IDF believes it’s ready for Gaza ground offensive — and that it should start soon

Army wants to carry out incursion even at cost of heavy losses, fears political echelon may never give the order despite high level of readiness

Emanuel (Mannie) Fabian is The Times of Israel's military correspondent

Israeli troops and tanks gather in a field near Kibbutz Be'eri in southern Israel on October 14, 2023. (Thomas COEX / AFP)
Israeli troops and tanks gather in a field near Kibbutz Be'eri in southern Israel on October 14, 2023. (Thomas COEX / AFP)

The Israel Defense Forces believes that in order to attain the government’s stated objectives in the war against the Hamas terror group, the military must begin its ground offensive in the Gaza Strip sooner rather than later, The Times of Israel learned Monday.

Israel says its war against Hamas is aimed at destroying the Iran-backed terror group’s infrastructure and has vowed to dismantle the organization after the October 7 massacres.

Led by Hamas and carried out with other terror groups, the assault saw some 2,500 terrorists burst across the border into Israel from the Gaza Strip by land, air, and sea, killing some 1,400 people and seizing at least 222 hostages of all ages, under the cover of thousands of rockets fired at Israeli towns and cities.

The Times of Israel learned that, after 16 days of airstrikes, the IDF has told the government that it is fully prepared for a ground offensive in the Gaza Strip, and believes it can achieve the goals set out for it, even at the risk of heavy casualties to soldiers, and amid ongoing attacks by Hezbollah in the north.

But the military fears that the government may not ever give the order to begin the ground offensive, or postpone it for a lengthy period.

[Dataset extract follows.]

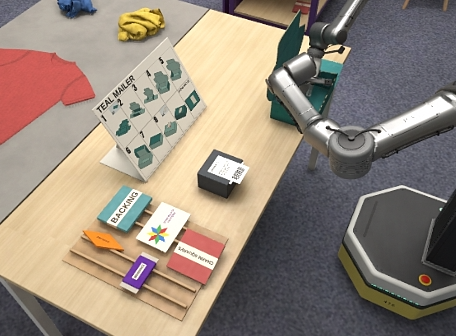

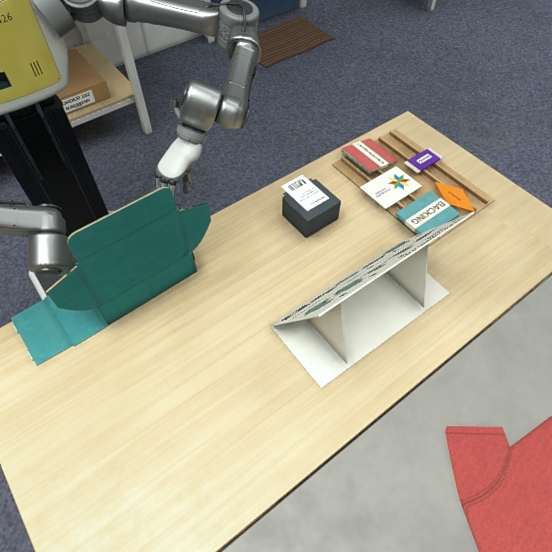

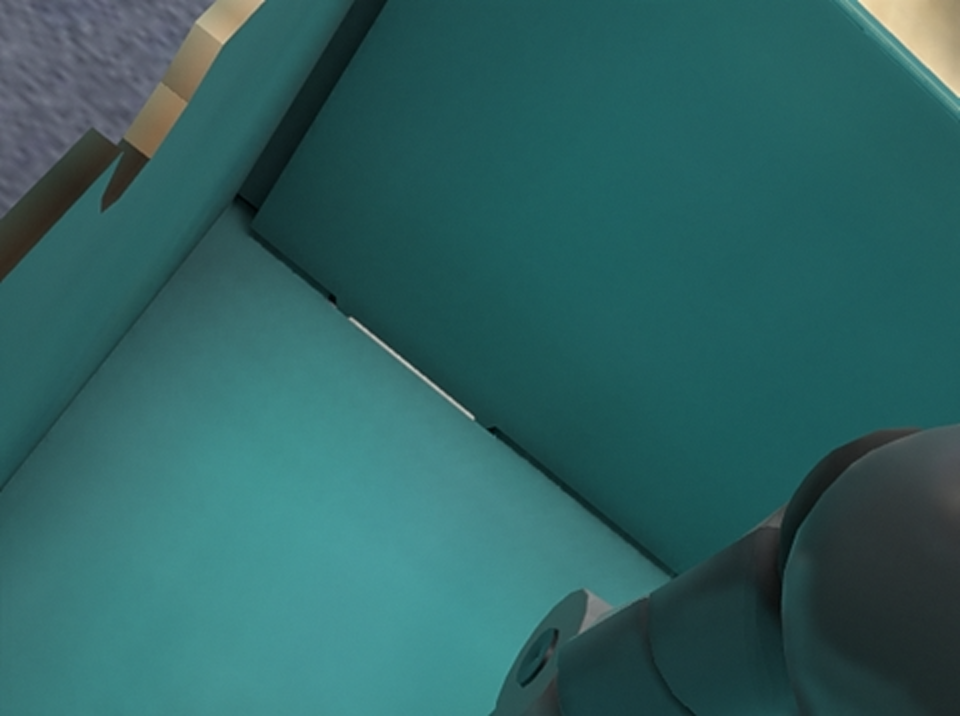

Should the army need to move its focus to the northern front instead of Gaza, it is confident that it could pivot within just a few days. The IDF has already heavily bolstered the Lebanon border, but most forces remain near Gaza, ahead of the expected ground offensive.

Regarding the 222 confirmed hostages held by Hamas and other terror groups in the Gaza Strip, the military has been preparing for the possibility of rescue operations amid the ground offensive, according to information seen by The Times of Israel.

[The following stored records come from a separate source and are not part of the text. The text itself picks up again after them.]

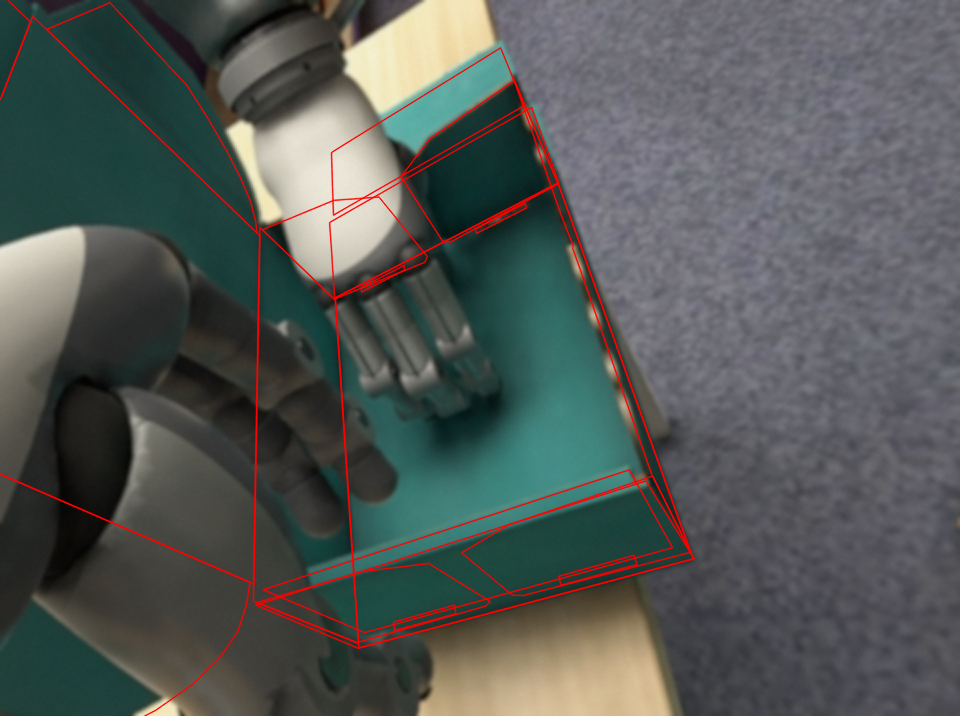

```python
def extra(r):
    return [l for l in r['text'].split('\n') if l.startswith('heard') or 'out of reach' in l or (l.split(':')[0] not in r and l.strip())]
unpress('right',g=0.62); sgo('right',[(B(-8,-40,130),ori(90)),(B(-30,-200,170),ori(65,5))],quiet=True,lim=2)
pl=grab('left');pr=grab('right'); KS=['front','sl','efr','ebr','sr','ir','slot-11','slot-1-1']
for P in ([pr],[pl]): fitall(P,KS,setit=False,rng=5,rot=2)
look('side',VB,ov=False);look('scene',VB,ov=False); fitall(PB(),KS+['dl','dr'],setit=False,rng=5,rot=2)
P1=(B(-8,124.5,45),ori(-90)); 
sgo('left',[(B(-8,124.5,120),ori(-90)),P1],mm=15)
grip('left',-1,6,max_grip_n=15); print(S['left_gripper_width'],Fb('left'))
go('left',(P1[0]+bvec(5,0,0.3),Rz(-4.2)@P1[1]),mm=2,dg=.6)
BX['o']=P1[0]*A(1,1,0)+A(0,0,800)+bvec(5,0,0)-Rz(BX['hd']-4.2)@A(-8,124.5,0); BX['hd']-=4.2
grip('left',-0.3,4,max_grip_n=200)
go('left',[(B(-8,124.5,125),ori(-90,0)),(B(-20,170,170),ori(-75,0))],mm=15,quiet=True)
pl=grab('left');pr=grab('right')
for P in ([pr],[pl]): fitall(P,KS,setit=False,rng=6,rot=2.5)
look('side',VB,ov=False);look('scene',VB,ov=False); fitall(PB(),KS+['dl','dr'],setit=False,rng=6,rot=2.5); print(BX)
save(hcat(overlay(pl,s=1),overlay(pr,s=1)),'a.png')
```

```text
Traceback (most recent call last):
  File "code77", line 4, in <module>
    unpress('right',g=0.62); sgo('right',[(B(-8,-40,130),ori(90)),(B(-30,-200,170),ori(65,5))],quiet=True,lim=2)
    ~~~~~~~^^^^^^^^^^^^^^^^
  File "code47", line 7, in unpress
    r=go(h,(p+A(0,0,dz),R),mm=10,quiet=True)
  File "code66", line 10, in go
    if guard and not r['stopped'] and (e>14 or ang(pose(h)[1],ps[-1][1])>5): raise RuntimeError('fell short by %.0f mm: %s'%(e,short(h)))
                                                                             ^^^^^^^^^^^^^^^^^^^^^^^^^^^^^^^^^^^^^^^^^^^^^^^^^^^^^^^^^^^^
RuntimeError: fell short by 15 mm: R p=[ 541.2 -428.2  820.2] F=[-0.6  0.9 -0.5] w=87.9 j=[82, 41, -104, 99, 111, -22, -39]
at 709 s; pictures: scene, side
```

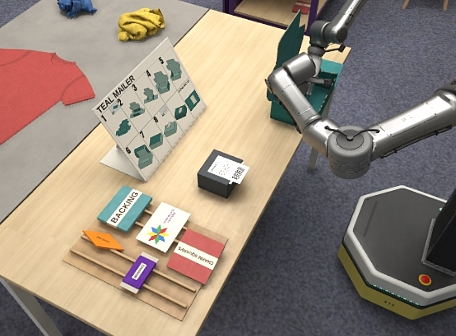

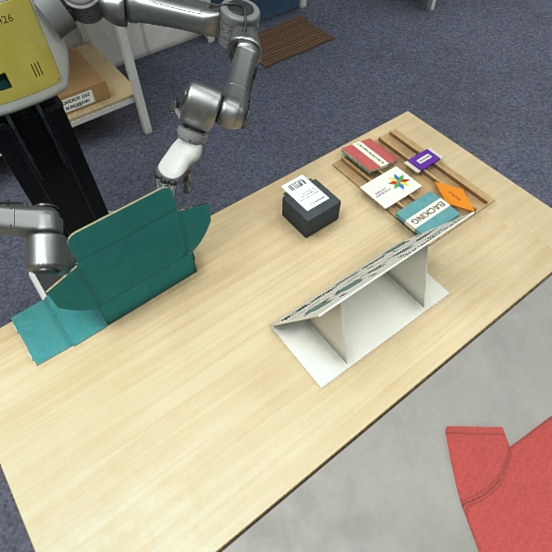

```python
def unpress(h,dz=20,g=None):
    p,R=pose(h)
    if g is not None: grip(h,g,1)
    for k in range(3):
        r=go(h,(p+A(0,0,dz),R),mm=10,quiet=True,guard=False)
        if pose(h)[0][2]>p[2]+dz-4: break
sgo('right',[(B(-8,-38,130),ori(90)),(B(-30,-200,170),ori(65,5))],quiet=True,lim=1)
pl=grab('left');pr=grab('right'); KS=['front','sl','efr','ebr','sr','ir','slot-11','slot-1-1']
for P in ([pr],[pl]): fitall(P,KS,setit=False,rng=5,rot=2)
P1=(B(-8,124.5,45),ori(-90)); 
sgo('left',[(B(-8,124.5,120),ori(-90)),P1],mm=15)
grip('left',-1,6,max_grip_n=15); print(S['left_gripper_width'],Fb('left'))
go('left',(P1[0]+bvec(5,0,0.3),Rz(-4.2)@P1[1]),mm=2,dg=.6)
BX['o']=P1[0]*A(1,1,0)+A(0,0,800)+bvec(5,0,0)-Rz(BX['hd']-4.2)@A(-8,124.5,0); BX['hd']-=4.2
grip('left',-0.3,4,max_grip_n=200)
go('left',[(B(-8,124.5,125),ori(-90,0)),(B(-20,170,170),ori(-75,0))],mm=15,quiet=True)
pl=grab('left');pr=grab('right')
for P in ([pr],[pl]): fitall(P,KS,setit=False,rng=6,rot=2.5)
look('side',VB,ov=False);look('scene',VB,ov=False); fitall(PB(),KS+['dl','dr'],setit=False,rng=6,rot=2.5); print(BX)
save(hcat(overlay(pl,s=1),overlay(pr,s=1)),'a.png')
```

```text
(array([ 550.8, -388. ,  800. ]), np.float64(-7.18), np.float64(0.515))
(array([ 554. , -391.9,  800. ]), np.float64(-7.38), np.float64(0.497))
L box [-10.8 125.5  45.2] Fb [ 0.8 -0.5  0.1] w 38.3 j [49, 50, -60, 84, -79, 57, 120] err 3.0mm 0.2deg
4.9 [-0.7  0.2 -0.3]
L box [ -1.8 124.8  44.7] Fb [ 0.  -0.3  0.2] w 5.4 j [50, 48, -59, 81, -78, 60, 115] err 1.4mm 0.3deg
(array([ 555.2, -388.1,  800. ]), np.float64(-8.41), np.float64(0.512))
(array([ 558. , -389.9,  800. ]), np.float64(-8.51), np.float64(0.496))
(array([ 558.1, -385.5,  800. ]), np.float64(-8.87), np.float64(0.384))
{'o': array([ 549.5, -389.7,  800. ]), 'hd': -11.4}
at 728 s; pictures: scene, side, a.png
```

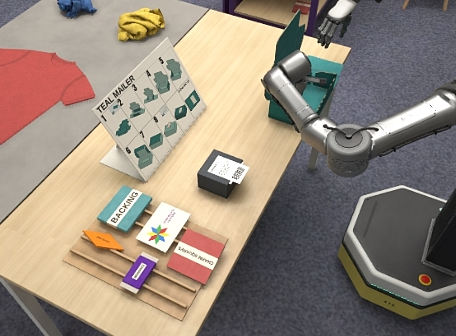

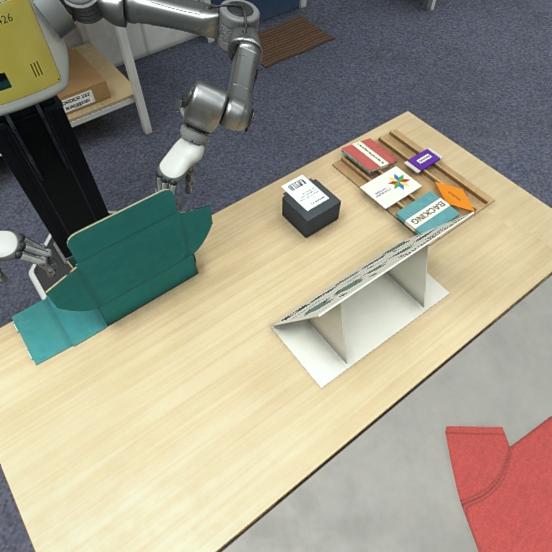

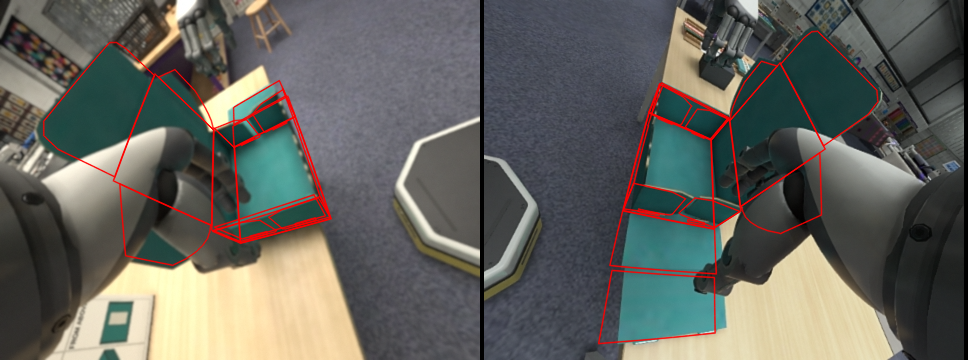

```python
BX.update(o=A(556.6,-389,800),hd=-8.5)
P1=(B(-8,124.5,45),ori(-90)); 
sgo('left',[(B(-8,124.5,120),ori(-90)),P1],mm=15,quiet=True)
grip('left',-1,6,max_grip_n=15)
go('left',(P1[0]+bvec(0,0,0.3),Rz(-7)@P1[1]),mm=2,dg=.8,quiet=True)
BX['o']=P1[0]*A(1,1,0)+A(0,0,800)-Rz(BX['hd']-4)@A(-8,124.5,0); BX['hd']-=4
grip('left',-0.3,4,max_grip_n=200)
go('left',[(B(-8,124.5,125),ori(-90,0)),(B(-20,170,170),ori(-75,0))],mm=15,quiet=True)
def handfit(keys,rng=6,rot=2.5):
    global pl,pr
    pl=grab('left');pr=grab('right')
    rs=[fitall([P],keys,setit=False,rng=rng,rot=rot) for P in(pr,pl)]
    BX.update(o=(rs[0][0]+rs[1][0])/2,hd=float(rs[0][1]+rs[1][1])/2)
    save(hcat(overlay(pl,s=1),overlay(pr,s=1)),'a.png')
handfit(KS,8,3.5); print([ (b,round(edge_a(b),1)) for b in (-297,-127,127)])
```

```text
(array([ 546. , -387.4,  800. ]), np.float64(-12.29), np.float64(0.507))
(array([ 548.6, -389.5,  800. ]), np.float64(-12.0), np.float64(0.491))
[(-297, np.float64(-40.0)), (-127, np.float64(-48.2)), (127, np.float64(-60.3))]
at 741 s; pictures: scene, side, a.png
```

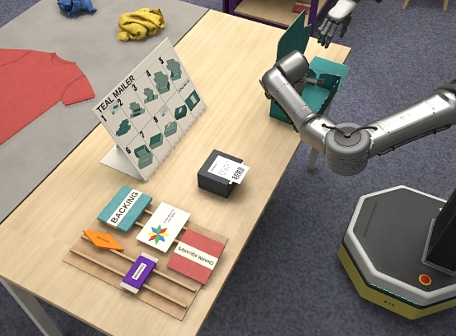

Smoke rises after Israeli airstrikes in Rafah, in the southern Gaza Strip, October 22, 2023. (Abed Rahim Khatib/Flash90)

The army is concerned that further hostage releases by Hamas could lead the political leadership to delay a ground incursion or even halt it midway. On Friday night, Hamas released an American mother and daughter. According to some reports, this contributed to a postponement of the ground offensive, in light of hopes that more could be freed.

Still, the IDF believes that an offensive may actually pressure Hamas to release further hostages.

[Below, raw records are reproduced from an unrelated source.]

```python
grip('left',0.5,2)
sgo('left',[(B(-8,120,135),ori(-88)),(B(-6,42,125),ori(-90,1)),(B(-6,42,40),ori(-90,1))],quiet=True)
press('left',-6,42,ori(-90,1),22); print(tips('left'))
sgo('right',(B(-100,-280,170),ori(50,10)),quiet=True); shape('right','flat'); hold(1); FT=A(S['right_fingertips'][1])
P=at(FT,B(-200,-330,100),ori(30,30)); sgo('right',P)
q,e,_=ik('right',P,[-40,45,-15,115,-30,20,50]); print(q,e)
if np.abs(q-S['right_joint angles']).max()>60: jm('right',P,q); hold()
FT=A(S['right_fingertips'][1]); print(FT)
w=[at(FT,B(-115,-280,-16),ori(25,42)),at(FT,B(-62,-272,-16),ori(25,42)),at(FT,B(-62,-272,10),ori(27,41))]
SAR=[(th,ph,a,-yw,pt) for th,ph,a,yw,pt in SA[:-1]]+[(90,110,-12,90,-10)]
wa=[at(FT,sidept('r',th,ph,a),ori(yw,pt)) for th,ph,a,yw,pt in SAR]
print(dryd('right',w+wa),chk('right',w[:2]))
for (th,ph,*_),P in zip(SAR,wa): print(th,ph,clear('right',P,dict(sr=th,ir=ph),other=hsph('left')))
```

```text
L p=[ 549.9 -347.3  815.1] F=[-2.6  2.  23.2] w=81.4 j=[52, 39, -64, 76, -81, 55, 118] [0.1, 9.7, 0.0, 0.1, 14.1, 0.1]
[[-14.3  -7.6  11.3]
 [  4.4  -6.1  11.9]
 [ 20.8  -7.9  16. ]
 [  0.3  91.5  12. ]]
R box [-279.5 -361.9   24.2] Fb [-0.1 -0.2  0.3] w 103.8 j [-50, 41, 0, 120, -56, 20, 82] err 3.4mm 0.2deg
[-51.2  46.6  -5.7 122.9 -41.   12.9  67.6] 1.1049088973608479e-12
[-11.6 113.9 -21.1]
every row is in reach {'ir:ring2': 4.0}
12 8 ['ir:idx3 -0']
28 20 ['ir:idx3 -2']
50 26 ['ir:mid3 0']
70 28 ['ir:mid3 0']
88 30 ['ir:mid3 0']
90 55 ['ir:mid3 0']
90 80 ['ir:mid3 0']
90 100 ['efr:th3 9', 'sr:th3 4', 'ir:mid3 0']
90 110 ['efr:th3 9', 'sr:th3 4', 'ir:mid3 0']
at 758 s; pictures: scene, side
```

On Monday, The New York Times reported that the White House wants Israel to delay its ground operation to allow more time for negotiations to release the hostages held by terrorists there, as well as for humanitarian aid to enter the Palestinian enclave.

The report, which cited several unnamed US officials, said the Biden administration also wants to increase preparedness for any potential attacks on US targets in the region from Iran-based groups, which it believes are likely to increase as the war goes on.

Officials said that the US is not asking Israel to abort the ground invasion, but is advising it to wait, and that Washington still fully supports Israel’s aim to destroy Hamas in the wake of the deadly onslaught.

The military was looking to the government to make a decision soon regarding the ground offensive, as forces stationed by the border can only remain in a heightened state of readiness for so long. But the military understands that there may be additional considerations — such as the issue of the hostages — which may lead to delays, The Times of Israel learned.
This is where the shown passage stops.